Working with network load balancer pools

The IBM Cloud® Network Load Balancer for VPC (NLB) pool is a group of back-end targets that receive the inbound customer traffic from the load balancer and provide your outbound traffic response. The pool has a protocol, a load-balancing algorithm, the back-end targets (VPC instances), the health checks for the back-end targets, and the session stickiness. Network family load balancers do not support associating more than one pool with a single listener.

In a load balancer configuration, a listener is considered the parent resource. You can associate pools with that listener in two ways, by referencing them directly or indirectly. For direct association, configure the pool as the listener’s default_pool.
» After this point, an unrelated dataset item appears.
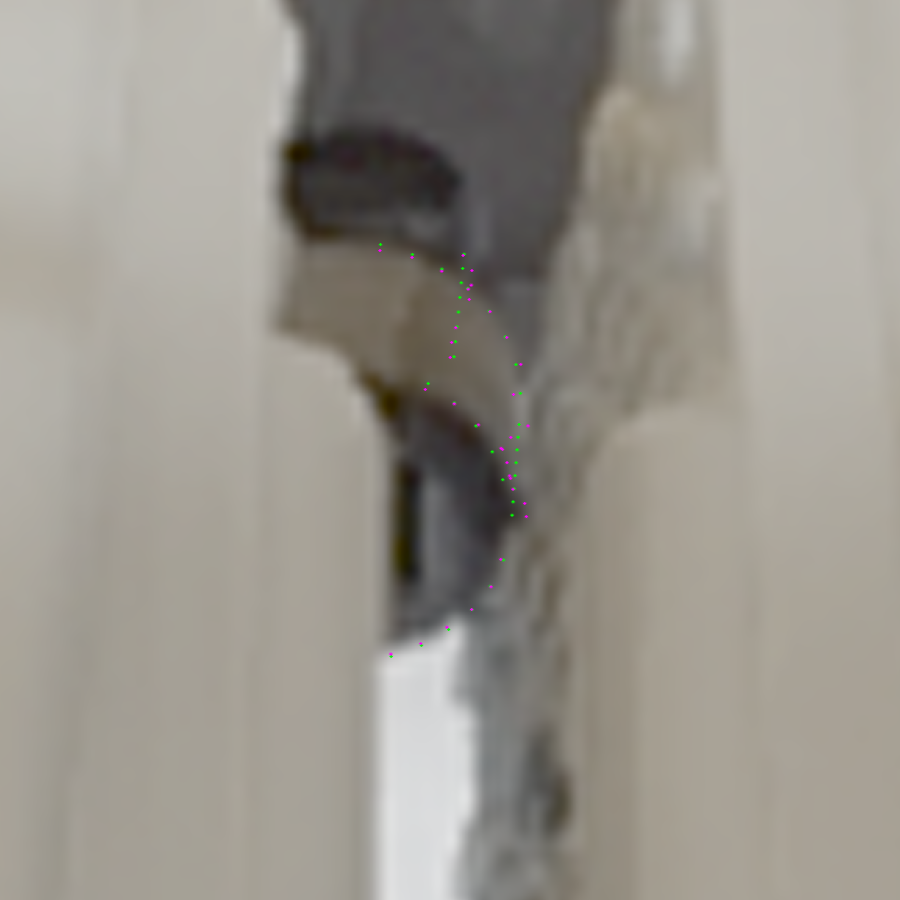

For indirect association, reference the pool from another pool through a failsafe_policy.target relationship, ensuring that the other pool is already linked to the listener.

You can configure pools when creating a network load balancer, or later with the following procedure:

  1. From your browser, open the IBM Cloud console and log in to your account.

  2. Select the Navigation menu Menu icon, then click Infrastructure VPC icon > Network > Load balancers.

  3. Click the network load balancer that you want to change.

  4. On the network load balancer's details page, click the back-end pools tab and select the pool that you want to edit.

  5. Select the options for your pool:

    • Pool Name: The name for your pool. Ideally, a name that describes the function that is performed by this pool.
    • Protocol: The network traffic protocol for your traffic.
    • Method: The load-balancing algorithm for the pool.
    • Session stickiness: Whether all requests during a user's session are sent to the same instance.
    • Health check: For information about configuring health checks, see Working with health checks.
  6. You can add a backup pool to any existing pool by selecting failsafe policy with following menu options. Make sure that, there is at least one pool already existing in the load balancer.

    • Action: The action to perform if primary pool is unhealthy. One of: forward or drop
      • When editing a back-end pool in a load balancer, you can specify one of the following failsafe policy actions:
        • Forward: - The load balancer routes requests to a designated backup pool. This provides a clean failover path to another set of application servers. You must have an existing backup pool configured and ready to receive traffic.
        • Bypass: - The load balancer sends requests directly to the member's destination IP addresses, bypassing the load balancer completely. This option is typically used in specific networking setups, such as with network load balancers and virtual network function (VNF) devices.
        • Drop: - The load balancer drops all incoming requests, and the client receives no response.
    • Target: The selection of the backup pool is done here. If a pool specified, then the action must be forward

If instances in the pool are unhealthy and you believe that your application is running without issues, double check the health protocol and health path values. Also, check any security groups that are attached to the instances to ensure that the rules allow traffic between the load balancer and the instances.